クロッグストロップ氏は、「誰を頼りにできるのか分からないこの不確実な時代において、私たちは皆、技術的な自立に関心を持っています。ヨーロッパに多数の(施設)を持つことは有益であり、集積フォトニクスの分野が急成長しているため、POEMは特に重要です」と述べた。

彼はさらに、「現在、ヨーロッパには、今後生産されるSTOおよびBTO材料の需要を満たすことができる生産ラインがありません。ベルギーのImecも生産ラインを拡張しており、この新たな生産能力は非常に有益となるでしょう」と述べた。

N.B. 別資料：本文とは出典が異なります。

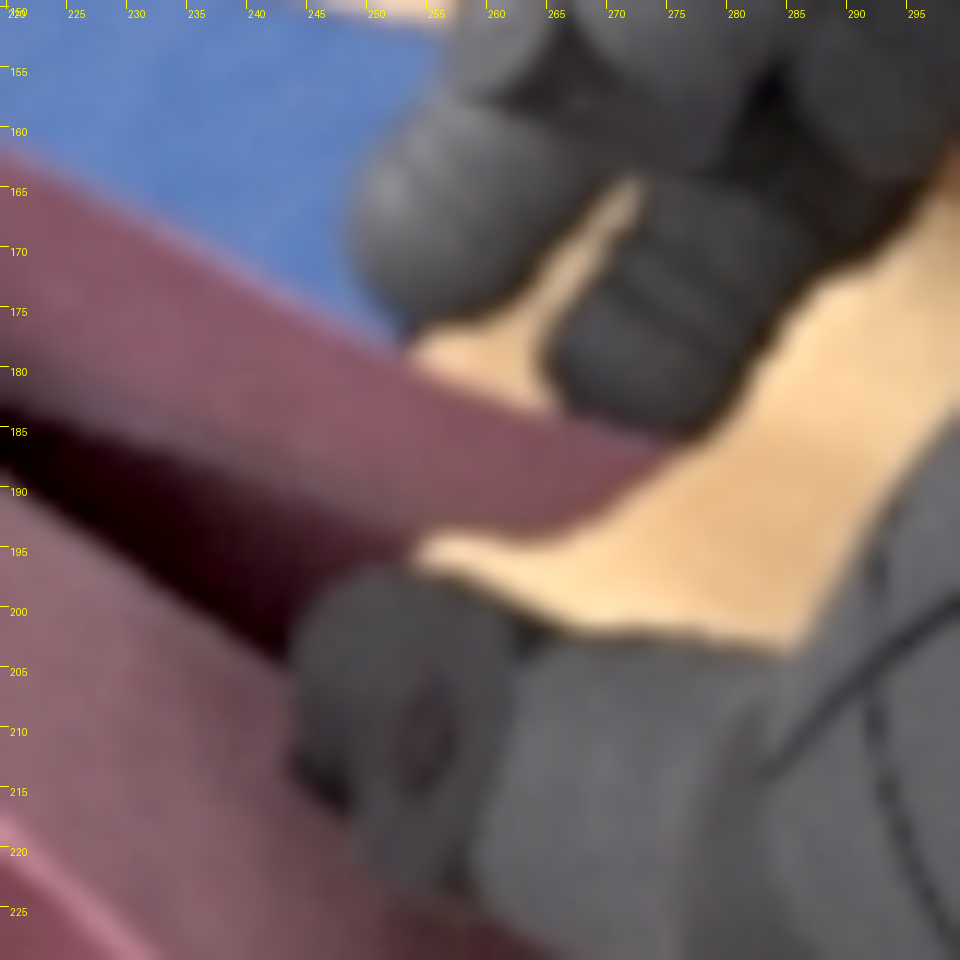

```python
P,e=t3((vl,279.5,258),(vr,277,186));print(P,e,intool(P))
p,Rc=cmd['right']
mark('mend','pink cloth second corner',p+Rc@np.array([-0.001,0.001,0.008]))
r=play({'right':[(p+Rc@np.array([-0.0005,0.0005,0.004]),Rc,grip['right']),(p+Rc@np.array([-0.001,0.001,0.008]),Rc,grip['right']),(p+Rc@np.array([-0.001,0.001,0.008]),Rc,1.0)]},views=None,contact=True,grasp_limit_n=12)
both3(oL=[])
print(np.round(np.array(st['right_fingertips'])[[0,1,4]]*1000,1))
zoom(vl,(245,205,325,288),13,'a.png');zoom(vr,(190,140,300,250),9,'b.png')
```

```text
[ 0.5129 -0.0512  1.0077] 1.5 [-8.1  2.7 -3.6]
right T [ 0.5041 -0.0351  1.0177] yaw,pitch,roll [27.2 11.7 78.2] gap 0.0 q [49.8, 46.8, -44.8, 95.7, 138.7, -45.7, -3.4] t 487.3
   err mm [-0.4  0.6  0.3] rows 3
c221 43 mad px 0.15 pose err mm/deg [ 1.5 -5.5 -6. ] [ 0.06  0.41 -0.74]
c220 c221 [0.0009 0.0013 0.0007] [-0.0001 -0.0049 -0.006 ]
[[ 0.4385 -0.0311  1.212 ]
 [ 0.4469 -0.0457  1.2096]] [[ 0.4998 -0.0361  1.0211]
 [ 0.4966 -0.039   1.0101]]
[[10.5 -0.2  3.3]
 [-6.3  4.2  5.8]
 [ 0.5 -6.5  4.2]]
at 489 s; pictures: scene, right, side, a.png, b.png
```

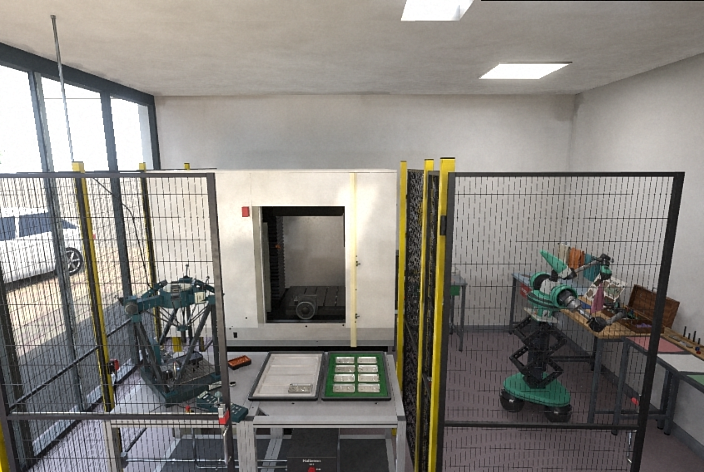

クローグストロム氏は、今後の展望として、POEMテクノロジーセンターがヨーロッパ各地の300mmウェハファウンドリと連携していくことを期待している。また、より遠方の300mmウェハファウンドリや、米国のGlobalFoundries、台湾のTSMCとも、先進フォトニクスや量子デバイス製造の分野で提携したいと考えている。「例えば、量子コンピュータの量産が始まれば、量子インターコネクトが重要な役割を果たすだろう」と彼は述べた。

そのため、NQCPのCEOと彼の同僚は、今から2030年まで、POEMテクノロジーセンターを真に国家レベルの高度な量子およびフォトニックチップのエコシステムに発展させることに専念する。「誰も単独ではできないので、私たちは(国際的な)エコシステムの一部として運営を続けていきます…しかし、300mmテクノロジーに関わるさまざまなステークホルダーやツール企業とより協力していきたいと考えています」とKrogstrop氏は述べた。「Riberは最初に参加した企業ですが、他の企業が来て最新の製品や最先端技術を開発できるような、より大きな(センター)を構築していきます。」